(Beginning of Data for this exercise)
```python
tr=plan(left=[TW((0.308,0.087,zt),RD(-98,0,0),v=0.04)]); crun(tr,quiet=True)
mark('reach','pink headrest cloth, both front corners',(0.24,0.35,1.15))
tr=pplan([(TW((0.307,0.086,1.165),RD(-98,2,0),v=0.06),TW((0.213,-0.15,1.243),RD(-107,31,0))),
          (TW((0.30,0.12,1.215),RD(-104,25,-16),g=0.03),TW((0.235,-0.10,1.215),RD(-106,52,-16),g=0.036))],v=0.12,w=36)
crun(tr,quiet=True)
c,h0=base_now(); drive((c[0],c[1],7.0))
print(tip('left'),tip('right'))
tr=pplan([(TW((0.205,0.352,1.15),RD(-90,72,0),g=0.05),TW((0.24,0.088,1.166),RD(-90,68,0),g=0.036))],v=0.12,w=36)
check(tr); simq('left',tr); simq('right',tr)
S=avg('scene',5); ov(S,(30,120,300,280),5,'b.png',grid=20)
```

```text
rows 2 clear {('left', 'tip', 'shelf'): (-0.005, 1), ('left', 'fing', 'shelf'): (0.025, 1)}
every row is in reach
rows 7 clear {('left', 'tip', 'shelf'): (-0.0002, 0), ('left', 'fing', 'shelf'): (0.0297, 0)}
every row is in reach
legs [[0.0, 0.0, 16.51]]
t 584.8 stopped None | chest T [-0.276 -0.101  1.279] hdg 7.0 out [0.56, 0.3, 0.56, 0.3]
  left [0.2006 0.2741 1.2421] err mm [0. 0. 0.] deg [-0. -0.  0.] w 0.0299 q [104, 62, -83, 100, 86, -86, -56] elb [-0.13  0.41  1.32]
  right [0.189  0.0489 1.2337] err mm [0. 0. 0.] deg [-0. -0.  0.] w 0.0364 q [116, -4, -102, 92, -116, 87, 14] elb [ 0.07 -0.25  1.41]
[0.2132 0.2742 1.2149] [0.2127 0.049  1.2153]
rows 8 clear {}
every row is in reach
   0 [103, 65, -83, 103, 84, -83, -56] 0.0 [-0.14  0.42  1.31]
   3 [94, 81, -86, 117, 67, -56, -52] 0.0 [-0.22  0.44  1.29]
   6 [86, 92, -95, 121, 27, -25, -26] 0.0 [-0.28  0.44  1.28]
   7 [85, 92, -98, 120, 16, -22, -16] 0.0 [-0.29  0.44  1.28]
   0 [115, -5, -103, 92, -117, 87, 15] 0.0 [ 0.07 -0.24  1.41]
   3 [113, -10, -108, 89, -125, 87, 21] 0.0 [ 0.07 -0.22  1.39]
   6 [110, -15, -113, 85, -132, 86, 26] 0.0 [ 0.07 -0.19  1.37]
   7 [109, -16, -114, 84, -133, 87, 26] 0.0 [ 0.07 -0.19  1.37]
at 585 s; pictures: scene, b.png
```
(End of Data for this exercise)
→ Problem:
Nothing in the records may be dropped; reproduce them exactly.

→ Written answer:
```python
tr=plan(left=[TW((0.308,0.087,zt),RD(-98,0,0),v=0.04)]); crun(tr,quiet=True)
mark('reach','pink headrest cloth, both front corners',(0.24,0.35,1.15))
tr=pplan([(TW((0.307,0.086,1.165),RD(-98,2,0),v=0.06),TW((0.213,-0.15,1.243),RD(-107,31,0))),
          (TW((0.30,0.12,1.215),RD(-104,25,-16),g=0.03),TW((0.235,-0.10,1.215),RD(-106,52,-16),g=0.036))],v=0.12,w=36)
crun(tr,quiet=True)
c,h0=base_now(); drive((c[0],c[1],7.0))
print(tip('left'),tip('right'))
tr=pplan([(TW((0.205,0.352,1.15),RD(-90,72,0),g=0.05),TW((0.24,0.088,1.166),RD(-90,68,0),g=0.036))],v=0.12,w=36)
check(tr); simq('left',tr); simq('right',tr)
S=avg('scene',5); ov(S,(30,120,300,280),5,'b.png',grid=20)
```

```text
rows 2 clear {('left', 'tip', 'shelf'): (-0.005, 1), ('left', 'fing', 'shelf'): (0.025, 1)}
every row is in reach
rows 7 clear {('left', 'tip', 'shelf'): (-0.0002, 0), ('left', 'fing', 'shelf'): (0.0297, 0)}
every row is in reach
legs [[0.0, 0.0, 16.51]]
t 584.8 stopped None | chest T [-0.276 -0.101  1.279] hdg 7.0 out [0.56, 0.3, 0.56, 0.3]
  left [0.2006 0.2741 1.2421] err mm [0. 0. 0.] deg [-0. -0.  0.] w 0.0299 q [104, 62, -83, 100, 86, -86, -56] elb [-0.13  0.41  1.32]
  right [0.189  0.0489 1.2337] err mm [0. 0. 0.] deg [-0. -0.  0.] w 0.0364 q [116, -4, -102, 92, -116, 87, 14] elb [ 0.07 -0.25  1.41]
[0.2132 0.2742 1.2149] [0.2127 0.049  1.2153]
rows 8 clear {}
every row is in reach
   0 [103, 65, -83, 103, 84, -83, -56] 0.0 [-0.14  0.42  1.31]
   3 [94, 81, -86, 117, 67, -56, -52] 0.0 [-0.22  0.44  1.29]
   6 [86, 92, -95, 121, 27, -25, -26] 0.0 [-0.28  0.44  1.28]
   7 [85, 92, -98, 120, 16, -22, -16] 0.0 [-0.29  0.44  1.28]
   0 [115, -5, -103, 92, -117, 87, 15] 0.0 [ 0.07 -0.24  1.41]
   3 [113, -10, -108, 89, -125, 87, 21] 0.0 [ 0.07 -0.22  1.39]
   6 [110, -15, -113, 85, -132, 86, 26] 0.0 [ 0.07 -0.19  1.37]
   7 [109, -16, -114, 84, -133, 87, 26] 0.0 [ 0.07 -0.19  1.37]
at 585 s; pictures: scene, b.png
```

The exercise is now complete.